Diocletian's Edict on Prices, which threatened citizens with death for coming to a voluntary agreement on goods and services, was certainly immoral and unjust, and it must have had a negative economic effect as well. When prices are set artificially low, producers stop producing, leading to shortages. When prices are set artificially high, consumers economize by lowering their purchases of other goods. This is the basic law of supply-and-demand, which should be no more controversial than the law of gravity or evolution by natural selection.
Moreover, according to Gibson's analysis, the state had lavished the wealth of the state on economically unproductive churches and monestaries, thereby transferring support from the military to idle mouths that contributed nothing more to Rome than removing themselves from the gene pool. What could be controversial about the economic effects of such a policy? By removing money from the capital markets, the state must have made money less available for loan for commercial enterprises, thereby increasing the interest rate and reducing the likelihood of taking risks on overseas trade, new business ventures, and the like. Again, this is merely basic economics, which should be no more controversial than the law of gravity or evolution by natural selection.
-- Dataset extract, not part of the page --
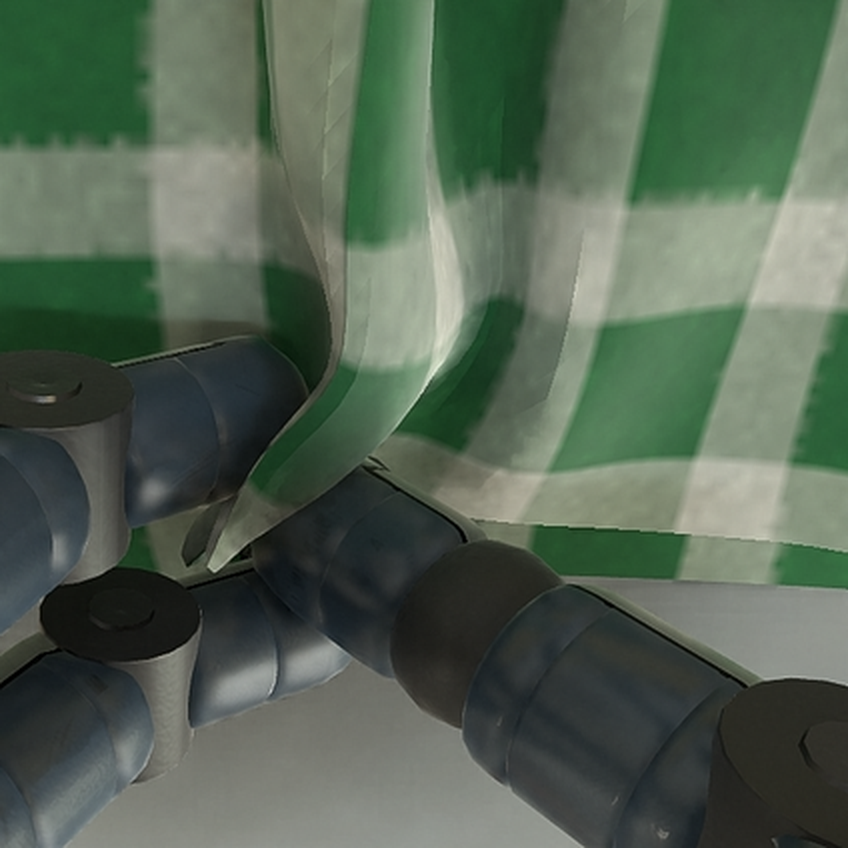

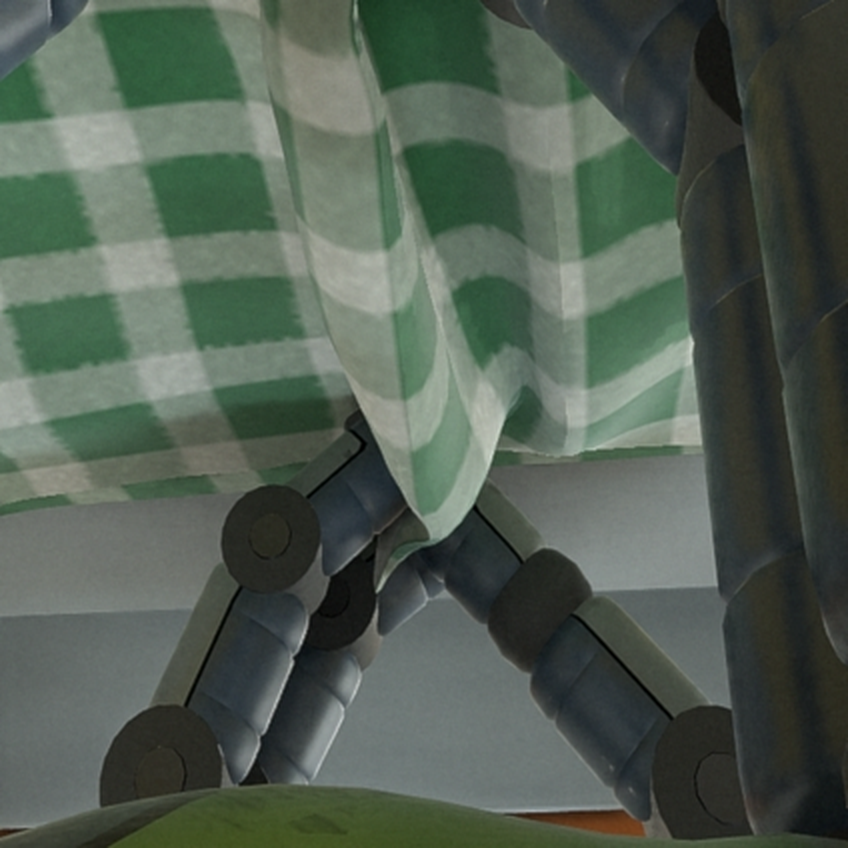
What SHOULD be controversial, however, is whether the economic policy of the late empire was sufficient to cause the historical decline that was observed. In fact, the material evidence from archaeology depicts a high degree of luxury all over the empire UNTIL the barbarians invaded. Thus, rather than economic decline being sufficient to explain the fall of Rome, it seems instead to have contributed to the inability of the Empire to finance a sufficient defense against the barbarian hordes, which toppled Roman provinces in Europe, North Africa, the Aegean and Levant, and finally Asia over widely-spaced intervals of time. The timing of all this can't be explained simply by reference to economic factors alone.